Thierry Rozier et Venezia d'Écaussinnes dans le Grand Prix du Longines Masters de Lausanne.

© Scoopdyga

“Ce qu’il s’est passé dans le Grand Prix du Longines Masters de Lausanne était très inhabituel (après trois fautes de Venezia d’Écaussinnes, Thierry Rozier a préféré abandonner, ndlr), cela ne ressemblait pas à Venezia. Ce n’est pas mon genre d’abandonner dans une épreuve, mais comme je la connais par cœur, je savais qu’elle ne s’arrêterait pas et qu’elle irait au bout du parcours malgré une douleur. Comme je suis très proche de mes chevaux, j’ai préféré m’arrêter prématurément et trouver la cause de sa méforme. 
Venezia est rentrée le lundi soir qui suivait le concours et ma vétérinaire est venue le lendemain. Nous avons fait un check up complet, lors duquel nous nous sommes rendus compte qu’elle avait une petite inflammation sur un tendon du postérieur gauche.
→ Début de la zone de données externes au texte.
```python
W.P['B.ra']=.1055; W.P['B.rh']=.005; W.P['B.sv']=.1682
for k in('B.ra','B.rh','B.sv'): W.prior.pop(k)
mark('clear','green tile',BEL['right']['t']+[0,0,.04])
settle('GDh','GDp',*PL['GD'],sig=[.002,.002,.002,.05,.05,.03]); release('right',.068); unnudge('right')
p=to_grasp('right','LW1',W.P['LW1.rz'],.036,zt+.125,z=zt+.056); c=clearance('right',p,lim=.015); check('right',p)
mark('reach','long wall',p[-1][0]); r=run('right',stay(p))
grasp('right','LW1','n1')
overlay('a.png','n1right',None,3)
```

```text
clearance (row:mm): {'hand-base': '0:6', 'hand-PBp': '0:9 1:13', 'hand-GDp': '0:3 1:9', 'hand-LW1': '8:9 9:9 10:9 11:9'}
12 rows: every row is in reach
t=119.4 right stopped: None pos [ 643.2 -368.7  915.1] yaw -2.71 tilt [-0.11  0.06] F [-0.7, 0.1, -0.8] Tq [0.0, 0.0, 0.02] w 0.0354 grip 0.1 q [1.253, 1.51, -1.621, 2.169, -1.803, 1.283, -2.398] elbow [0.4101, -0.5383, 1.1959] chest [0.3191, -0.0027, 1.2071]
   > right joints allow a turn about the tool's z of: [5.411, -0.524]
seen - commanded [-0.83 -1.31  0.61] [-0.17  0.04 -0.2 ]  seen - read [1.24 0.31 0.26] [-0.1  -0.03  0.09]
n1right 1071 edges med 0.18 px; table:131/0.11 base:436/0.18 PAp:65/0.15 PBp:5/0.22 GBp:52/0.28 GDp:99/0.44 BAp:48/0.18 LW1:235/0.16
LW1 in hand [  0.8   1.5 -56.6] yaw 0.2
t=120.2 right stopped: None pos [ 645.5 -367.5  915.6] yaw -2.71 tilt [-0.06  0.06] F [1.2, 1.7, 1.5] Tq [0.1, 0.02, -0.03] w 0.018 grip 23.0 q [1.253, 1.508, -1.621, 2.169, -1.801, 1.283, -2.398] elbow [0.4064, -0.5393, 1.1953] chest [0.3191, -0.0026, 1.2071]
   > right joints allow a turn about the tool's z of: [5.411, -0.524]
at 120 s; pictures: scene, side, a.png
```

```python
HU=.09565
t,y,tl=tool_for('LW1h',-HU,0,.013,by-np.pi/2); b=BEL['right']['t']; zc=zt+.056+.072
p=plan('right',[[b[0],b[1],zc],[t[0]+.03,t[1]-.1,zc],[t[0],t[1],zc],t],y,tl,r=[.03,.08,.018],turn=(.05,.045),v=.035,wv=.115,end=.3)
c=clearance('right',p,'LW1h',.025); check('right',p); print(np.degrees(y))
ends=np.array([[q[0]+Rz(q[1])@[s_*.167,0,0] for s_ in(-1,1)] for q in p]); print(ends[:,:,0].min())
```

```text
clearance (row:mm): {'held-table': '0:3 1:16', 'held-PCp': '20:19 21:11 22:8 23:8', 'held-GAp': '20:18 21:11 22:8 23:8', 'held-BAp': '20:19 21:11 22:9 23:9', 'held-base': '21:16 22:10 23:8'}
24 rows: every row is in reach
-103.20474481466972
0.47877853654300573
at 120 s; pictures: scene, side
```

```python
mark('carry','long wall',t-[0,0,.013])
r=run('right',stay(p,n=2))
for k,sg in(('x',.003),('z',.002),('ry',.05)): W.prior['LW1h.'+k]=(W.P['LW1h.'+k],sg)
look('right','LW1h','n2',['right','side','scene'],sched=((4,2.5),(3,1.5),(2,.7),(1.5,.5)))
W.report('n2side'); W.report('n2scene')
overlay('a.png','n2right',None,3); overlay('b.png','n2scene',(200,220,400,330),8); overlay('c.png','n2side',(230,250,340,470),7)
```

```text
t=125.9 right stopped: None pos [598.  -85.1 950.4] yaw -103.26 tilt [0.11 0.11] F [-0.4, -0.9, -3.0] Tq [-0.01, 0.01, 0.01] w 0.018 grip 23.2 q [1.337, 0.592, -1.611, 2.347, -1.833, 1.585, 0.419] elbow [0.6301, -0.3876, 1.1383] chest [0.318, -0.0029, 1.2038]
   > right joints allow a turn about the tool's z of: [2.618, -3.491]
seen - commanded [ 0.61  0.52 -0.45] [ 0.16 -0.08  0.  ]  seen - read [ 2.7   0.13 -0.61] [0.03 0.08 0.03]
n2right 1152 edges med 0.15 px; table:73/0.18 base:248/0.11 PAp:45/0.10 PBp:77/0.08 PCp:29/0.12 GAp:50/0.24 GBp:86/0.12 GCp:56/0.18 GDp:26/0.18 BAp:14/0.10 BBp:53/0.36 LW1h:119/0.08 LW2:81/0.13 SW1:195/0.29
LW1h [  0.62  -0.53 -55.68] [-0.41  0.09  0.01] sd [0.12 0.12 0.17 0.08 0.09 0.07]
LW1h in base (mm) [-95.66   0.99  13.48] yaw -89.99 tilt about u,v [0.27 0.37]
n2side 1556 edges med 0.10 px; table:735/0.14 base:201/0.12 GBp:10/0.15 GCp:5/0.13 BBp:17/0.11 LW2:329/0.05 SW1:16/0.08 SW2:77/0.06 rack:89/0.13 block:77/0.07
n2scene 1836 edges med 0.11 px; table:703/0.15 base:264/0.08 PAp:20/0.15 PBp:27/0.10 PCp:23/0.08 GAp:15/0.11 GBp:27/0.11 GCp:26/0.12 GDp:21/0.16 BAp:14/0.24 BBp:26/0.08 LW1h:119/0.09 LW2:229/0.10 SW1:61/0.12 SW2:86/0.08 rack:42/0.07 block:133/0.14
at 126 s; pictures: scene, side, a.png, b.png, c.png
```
Heureusement, l’examen n’avait pas révélé de lésion. Cela m’avait déjà rassuré. En accord avec la propriétaire de Venezia (Electra Niarchos, ndlr), ma vétérinaire a pris un rendez-vous à la clinique vétérinaire de Dozulé où la jument a subi une scintigraphie et une IRM afin d’avoir le cœur net. Le diagnostic a été exactement le même : Venezia n’avait qu’une petite inflammation sans lésion. Les vétérinaires m’ont dit qu’il n’y avait rien de grave et m’ont conseillé d’arrêter la jument six semaines pour pouvoir repartir d’un bon pied. Ma propriétaire, mon équipe et moi-même avons donc dû prendre la décision de l’arrêter en début de semaine dernière, à contrecœur évidemment car lorsqu’on fait partie de l’équipe de France, on a envie d’y rester”. 


“Participer au CHIO d’Aix-la-Chapelle me tenait vraiment à cœur”

“Je suis quelqu’un d’honnête, j’ai donc directement appelé le staff de la Fédération pour leur faire part qu’avec Electra Niarchos nous avions décidé d’arrêter Venezia jusqu’à mi-août. J’étais bien sûr triste d’annoncer cette nouvelle à Sophie, Thierry et Henk (Dubourg, Directrice technique nationale, Pomel, sélectionneur tricolore et Nooren, formateur de l’équipe de France, ndlr). Malheureusement, j’ai dû tirer un trait sur Aix-la-Chapelle. Cela me tenait vraiment à cœur d’y participer. J’ai eu la chance d’y aller pour la première fois l’année dernière et je pense qu’il faut y emmener des chevaux à cent pour cent. Avec ce qui est arrivé, Venezia est plutôt à soixante-dix pourcents. Par rapport à l’équipe de France, je ne pouvais pas me permettre d’y aller, d’autant plus que cela représentait un risque de blesser ma jument bien plus gravement. C’était hors de question. Le bien-être de mes chevaux est une priorité. 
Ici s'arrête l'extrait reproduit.